PowerBand is pleased to announce that it has closed on unsecured convertible debentures in the amount of one million five hundred thousand dollars.
PowerBand Solutions Inc. (TSXV:PBX, OTCQB:PWWBF, Frankfurt:1ZVA) (“PowerBand”, “PBX” or the “Company”), a leading online automotive leasing, auction remarketing, and vehicle acquisition and sales platform in North America, is pleased to announce that it has closed on unsecured convertible debentures in the principal amount of one million five hundred thousand dollars ($1,500,000)(the “Debenture”). The Debenture was advanced in two tranches, the first advance on October 22, 2019 in the amount of one million dollars ($1,000,000) and the second advance on October 30, 2019 in the amount of five hundred thousand dollars ($500,000). There were no fees paid to finders in connection with the private placement. The Debenture is subject to final approval from the TSX Venture Exchange (“TSXV”).
The Debenture will mature on October 22, 2020 and bear interest at a rate of 9% per annum. The principal amount of the Debenture is convertible into common shares of the Company (“Common Shares”) at the option of the holder. The conversion price on the first advance of $1,000,000 is $0.065. The conversion price on the second advance of $500,000 is $0.085, the closing price per Common Share of PBX on the TSXV on October 29, 2019. At the election of the debenture holder, any accrued and unpaid interest may be converted into Common Shares at a conversion price equal to the Market Price (as such term is defined in the Polices of the TSXV) at the time of such conversion.
The proceeds of the Debenture financing will be used for working capital and for general corporate purposes.
The Debenture issued is subject to resale restrictions imposed by applicable law or regulation, and any securities issued will be subject to a four month hold period which will expire on the date that is four months and one day from the date of issuance.
In addition, the Company announces that it received approval from the TSXV to settle an outstanding debt of $712,969.90 owed to the CEO of the Company. A total of 12,963,089 Common Shares in the capital of PowerBand, at a deemed price of $0.055 per Common Share, have been issued. The securities issued are subject to a four month hold period which will expire on March 1, 2020.
The Company also announces that it has granted 3,000,000 Restricted Share Units (“RSU’s”) to Directors of the Company. The RSU’s vest immediately and 3,000,000 common shares will be issued as fully paid and non‑assessable shares in the capital of PowerBand Solutions Inc. as of November 4, 2019. The securities issued are subject to a four month hold period which will expire on March 5, 2020.
About PowerBand Solutions Inc.
PowerBand Solutions Inc. is a technology provider listed on the TSX Venture Exchange. The Company has commercialized its leading-edge cloud-based platform to buy, sell, lease, and auction vehicles. With the recent receipt of its exporter license and its acquisition of MUSA Auto Finance, the Company is now well positioned to become a leader in the USD$10 billion cross-border used vehicle export market, the USD$100 billion used vehicle auction market, and the USD$120 billion vehicle leasing market in the U.S. and Canada.
For further information, please contact:
Richard Goldman, VP Corporate Development
This news release contains forward-looking statements relating to the Company and other statements that are not historical facts. Forward-looking statements are often identified by terms such as “will”, “may”, “should”, “anticipate”, “expects” and similar expressions. All statements other than statements of historical fact, included in this release, including, without limitation, statements regarding future plans and objectives of the Company, are forward looking statements that involve risks and uncertainties. There can be no assurance that such statements will prove to be accurate and actual results and future events could differ materially from those anticipated in such statements.

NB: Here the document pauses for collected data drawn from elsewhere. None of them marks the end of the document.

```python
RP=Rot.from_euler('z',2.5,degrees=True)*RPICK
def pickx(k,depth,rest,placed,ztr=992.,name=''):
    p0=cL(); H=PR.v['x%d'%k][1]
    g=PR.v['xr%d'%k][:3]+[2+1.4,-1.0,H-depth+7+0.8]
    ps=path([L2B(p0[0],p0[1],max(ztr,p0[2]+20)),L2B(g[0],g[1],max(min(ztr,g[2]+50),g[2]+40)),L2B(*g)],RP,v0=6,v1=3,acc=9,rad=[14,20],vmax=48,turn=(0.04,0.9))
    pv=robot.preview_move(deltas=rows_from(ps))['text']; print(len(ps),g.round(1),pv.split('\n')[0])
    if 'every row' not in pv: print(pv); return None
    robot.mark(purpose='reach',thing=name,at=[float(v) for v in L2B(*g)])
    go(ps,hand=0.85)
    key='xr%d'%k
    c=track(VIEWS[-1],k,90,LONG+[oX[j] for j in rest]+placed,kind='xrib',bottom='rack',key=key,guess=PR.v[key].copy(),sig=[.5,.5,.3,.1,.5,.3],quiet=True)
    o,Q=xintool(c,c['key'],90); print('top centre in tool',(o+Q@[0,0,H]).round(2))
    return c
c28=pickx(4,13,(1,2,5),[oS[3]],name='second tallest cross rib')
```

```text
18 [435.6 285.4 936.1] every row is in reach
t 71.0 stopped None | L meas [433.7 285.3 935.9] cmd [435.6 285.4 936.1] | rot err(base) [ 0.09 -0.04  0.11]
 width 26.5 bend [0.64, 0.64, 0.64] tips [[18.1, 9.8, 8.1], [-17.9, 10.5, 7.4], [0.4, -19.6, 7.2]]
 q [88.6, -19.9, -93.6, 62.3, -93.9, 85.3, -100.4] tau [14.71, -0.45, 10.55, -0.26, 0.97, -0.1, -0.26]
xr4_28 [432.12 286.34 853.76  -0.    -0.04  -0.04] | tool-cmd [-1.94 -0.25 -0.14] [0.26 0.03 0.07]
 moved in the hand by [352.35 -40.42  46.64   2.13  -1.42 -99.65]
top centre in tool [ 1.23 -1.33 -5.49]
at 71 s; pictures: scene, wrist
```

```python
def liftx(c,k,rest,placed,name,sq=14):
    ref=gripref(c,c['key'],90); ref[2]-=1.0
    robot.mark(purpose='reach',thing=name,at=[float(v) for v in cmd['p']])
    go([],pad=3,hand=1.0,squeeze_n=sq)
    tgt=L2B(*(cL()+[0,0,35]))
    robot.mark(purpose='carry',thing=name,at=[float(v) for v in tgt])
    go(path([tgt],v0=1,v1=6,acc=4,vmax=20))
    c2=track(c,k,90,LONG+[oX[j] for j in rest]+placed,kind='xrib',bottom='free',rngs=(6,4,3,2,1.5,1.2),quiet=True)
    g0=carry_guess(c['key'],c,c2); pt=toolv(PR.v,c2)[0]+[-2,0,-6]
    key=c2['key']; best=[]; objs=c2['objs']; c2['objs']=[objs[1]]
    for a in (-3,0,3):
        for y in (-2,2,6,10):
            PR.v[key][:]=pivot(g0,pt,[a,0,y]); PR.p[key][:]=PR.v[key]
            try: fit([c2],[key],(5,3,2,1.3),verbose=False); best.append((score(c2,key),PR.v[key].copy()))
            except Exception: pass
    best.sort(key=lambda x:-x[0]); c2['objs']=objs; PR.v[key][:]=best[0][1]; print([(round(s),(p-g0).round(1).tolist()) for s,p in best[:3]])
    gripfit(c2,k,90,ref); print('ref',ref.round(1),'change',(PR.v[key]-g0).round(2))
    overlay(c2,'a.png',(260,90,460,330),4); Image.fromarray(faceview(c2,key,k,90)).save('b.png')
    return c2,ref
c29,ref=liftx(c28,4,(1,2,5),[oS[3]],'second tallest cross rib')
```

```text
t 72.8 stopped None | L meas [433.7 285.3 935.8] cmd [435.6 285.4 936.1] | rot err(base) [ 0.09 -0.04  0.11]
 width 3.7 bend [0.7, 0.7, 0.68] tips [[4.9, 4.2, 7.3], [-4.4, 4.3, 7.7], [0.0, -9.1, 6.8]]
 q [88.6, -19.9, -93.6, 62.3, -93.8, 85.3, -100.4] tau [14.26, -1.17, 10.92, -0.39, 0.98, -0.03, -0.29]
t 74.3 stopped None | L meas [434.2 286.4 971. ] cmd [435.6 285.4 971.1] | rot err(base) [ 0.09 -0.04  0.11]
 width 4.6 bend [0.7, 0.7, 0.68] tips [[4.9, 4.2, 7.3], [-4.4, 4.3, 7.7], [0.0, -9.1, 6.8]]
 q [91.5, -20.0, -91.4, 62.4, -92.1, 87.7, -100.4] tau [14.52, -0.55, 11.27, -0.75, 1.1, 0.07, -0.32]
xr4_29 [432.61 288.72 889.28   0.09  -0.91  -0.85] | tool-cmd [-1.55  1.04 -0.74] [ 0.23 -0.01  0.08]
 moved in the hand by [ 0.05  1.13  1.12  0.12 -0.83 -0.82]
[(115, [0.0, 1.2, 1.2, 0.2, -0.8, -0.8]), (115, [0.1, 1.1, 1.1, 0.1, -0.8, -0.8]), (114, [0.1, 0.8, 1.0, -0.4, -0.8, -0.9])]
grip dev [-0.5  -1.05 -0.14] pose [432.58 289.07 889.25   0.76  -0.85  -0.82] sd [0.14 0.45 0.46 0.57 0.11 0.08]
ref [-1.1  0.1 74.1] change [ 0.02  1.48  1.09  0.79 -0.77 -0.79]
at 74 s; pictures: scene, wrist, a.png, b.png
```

The reader is cautioned that assumptions used in the preparation of any forward-looking information may prove to be incorrect. Events or circumstances may cause actual results to differ materially from those predicted, as a result of numerous known and unknown risks, uncertainties, and other factors, many of which are beyond the control of the Company. As a result, we cannot guarantee that any forward-looking statement will materialize and the reader is cautioned not to place undue reliance on any forward-looking information. Such information, although considered reasonable by management at the time of preparation, may prove to be incorrect and actual results may differ materially from those anticipated.
Forward-looking statements contained in this news release are expressly qualified by this cautionary statement. The forward-looking statements contained in this news release are made as at the date of this news release, and the Company does not undertake any obligation to update publicly or to revise any of the included forward-looking statements, whether as a result of new information, future events or otherwise, except as expressly required by Canadian securities law.
Neither the TSXV nor its Regulation Services Provider (as that term is defined in the policies of the TSXV) accepts responsibility for the adequacy or accuracy of this news release.